Служивому нашему семейству ни Астарта, ни Зевс не даровали от щедрот своих ни бабок, ни блата. Потомок мелких негоциантов в тридесятом колене, я от природы тяготел к макрокосму мировой культуры. Окутывавший меня с пелен несносный диалект вызывал мучительную слуховую изжогу. Но язык подгнившей империи, в его сердцевинном элитном изводе, оставался недосягаем все годы моего беспросветного житья на периферии.
О зачем, скажи, Садовник, ты сделал меня жертвой мичуринского учения? Вегетативное скрещивание не пошло на пользу моей подопытной ментальности. Прививая завязь орхидеи к стеблю одуванчика – полагал ли Ты, что она примется в каверне буерака?! Или тут сработала незапрограммированная мутация – в память об Антоне Павловиче ее можно было бы назвать «таганрогским эффектом»: тот, кому Ты заранее уготовил скромную участь прораба, возомнил о себе нивесть что и самонадеянно подался во властители дум?..

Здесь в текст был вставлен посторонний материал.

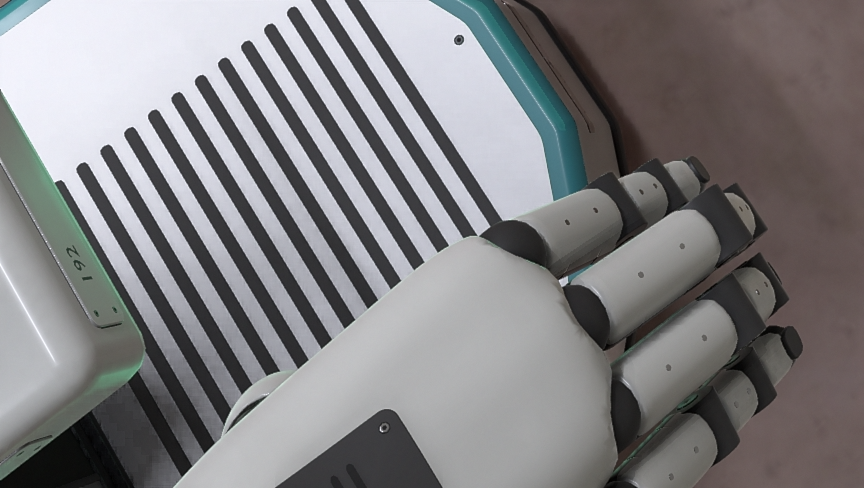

В тот момент, как мне кажется, я подсознательно подражал Долохову – забулдыге гусару из толстовской эпопеи. Не исключен и рецидив полупрофессионального циркачества: при щекочущем нервы отсутствии страховочной лонжи. Так или иначе, а провисел я недолго: не стремясь составить конкуренцию новогодним гирляндам. Глотнув адреналину, лихо кувыркнулся обратно, в домашнее тепло. Бабушкину заботливо обмахивали со всех сторон: платя сценой за сцену, она хлопнулась в обморок.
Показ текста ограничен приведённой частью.